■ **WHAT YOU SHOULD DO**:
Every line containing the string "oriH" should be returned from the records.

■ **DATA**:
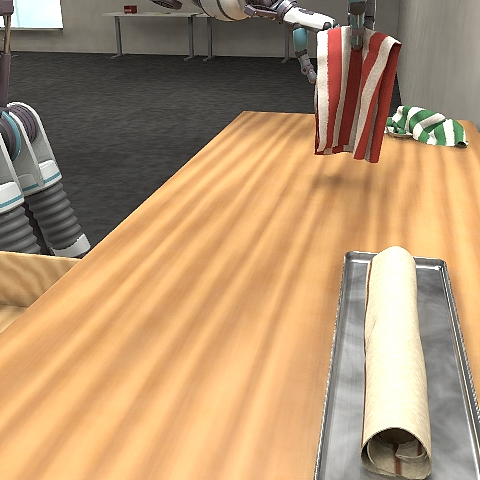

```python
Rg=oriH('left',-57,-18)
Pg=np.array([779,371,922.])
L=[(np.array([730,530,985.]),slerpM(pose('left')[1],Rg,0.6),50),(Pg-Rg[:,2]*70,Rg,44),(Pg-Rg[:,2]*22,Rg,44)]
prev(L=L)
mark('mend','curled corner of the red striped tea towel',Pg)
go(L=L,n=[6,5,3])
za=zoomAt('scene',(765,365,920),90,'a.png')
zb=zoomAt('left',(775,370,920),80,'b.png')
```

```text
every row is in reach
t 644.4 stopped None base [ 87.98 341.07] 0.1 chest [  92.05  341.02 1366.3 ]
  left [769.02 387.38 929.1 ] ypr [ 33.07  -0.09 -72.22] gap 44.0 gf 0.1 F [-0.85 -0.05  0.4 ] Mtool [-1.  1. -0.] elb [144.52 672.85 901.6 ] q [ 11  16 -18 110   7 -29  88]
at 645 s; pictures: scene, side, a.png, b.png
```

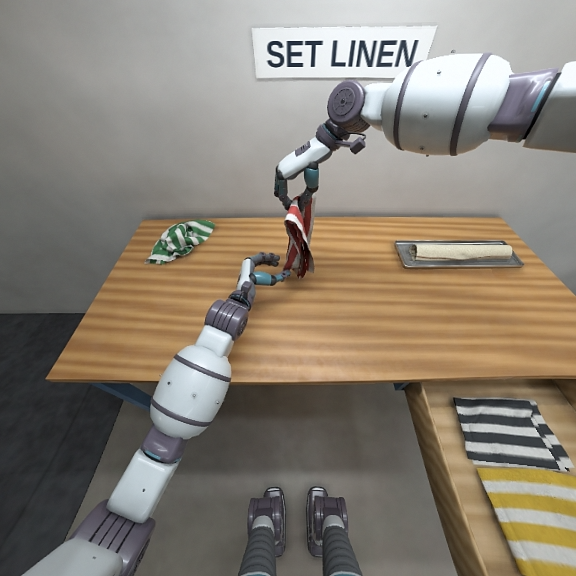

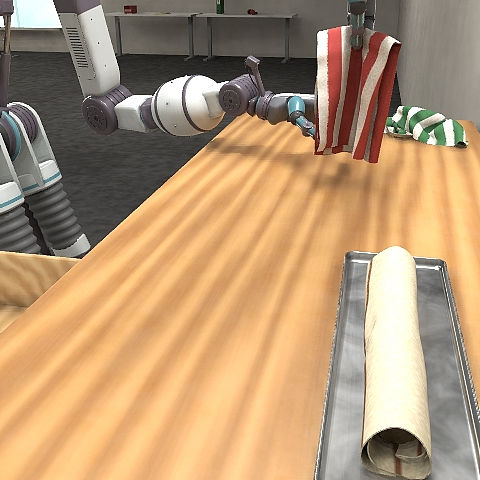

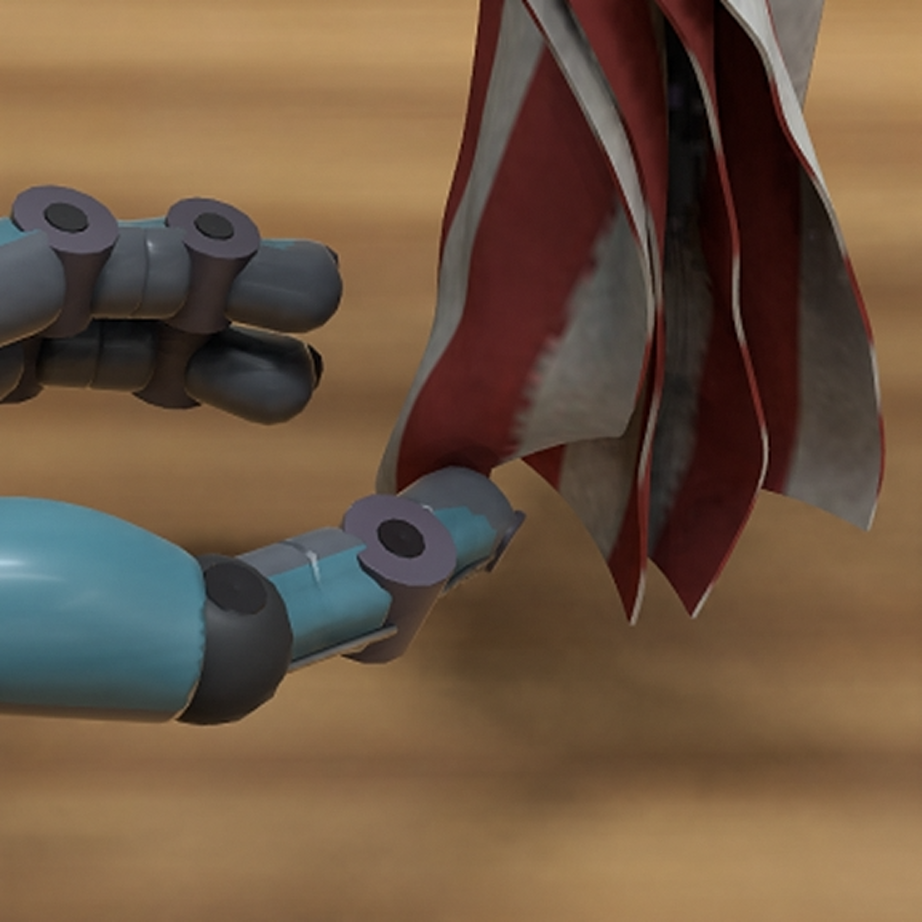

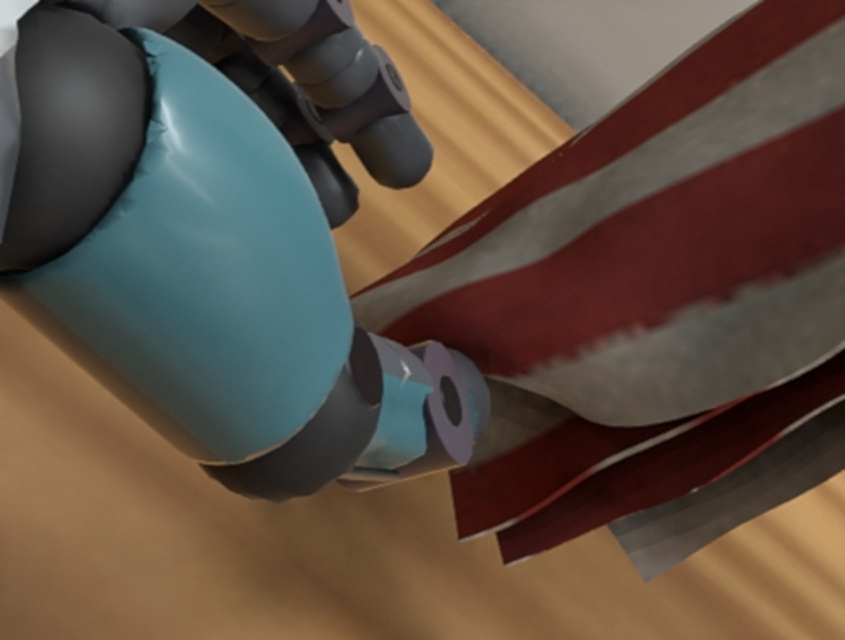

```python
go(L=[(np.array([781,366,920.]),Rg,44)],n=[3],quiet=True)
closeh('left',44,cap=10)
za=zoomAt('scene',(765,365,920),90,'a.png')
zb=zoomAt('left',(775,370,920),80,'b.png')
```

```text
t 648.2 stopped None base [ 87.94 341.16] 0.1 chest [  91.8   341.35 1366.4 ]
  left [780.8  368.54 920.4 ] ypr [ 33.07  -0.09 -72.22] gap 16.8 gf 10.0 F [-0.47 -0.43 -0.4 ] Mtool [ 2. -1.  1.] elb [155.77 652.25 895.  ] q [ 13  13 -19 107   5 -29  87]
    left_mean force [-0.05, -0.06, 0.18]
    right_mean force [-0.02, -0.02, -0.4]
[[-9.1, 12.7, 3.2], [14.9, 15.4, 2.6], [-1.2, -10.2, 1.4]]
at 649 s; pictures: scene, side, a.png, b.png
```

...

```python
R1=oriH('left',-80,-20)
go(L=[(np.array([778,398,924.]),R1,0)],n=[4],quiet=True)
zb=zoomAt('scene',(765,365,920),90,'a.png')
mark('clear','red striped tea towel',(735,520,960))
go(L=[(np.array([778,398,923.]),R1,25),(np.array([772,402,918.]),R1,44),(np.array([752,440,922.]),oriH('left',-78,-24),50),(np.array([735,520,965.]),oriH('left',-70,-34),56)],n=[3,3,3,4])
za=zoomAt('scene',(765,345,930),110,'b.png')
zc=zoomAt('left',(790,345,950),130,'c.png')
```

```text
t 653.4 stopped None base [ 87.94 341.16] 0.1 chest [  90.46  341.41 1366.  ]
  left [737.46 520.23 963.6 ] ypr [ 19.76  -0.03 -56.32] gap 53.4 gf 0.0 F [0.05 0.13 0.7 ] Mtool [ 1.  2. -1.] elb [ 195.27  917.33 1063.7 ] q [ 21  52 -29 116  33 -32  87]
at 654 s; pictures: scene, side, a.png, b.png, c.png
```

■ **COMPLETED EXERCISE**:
Rg=oriH('left',-57,-18)
R1=oriH('left',-80,-20)
go(L=[(np.array([778,398,923.]),R1,25),(np.array([772,402,918.]),R1,44),(np.array([752,440,922.]),oriH('left',-78,-24),50),(np.array([735,520,965.]),oriH('left',-70,-34),56)],n=[3,3,3,4])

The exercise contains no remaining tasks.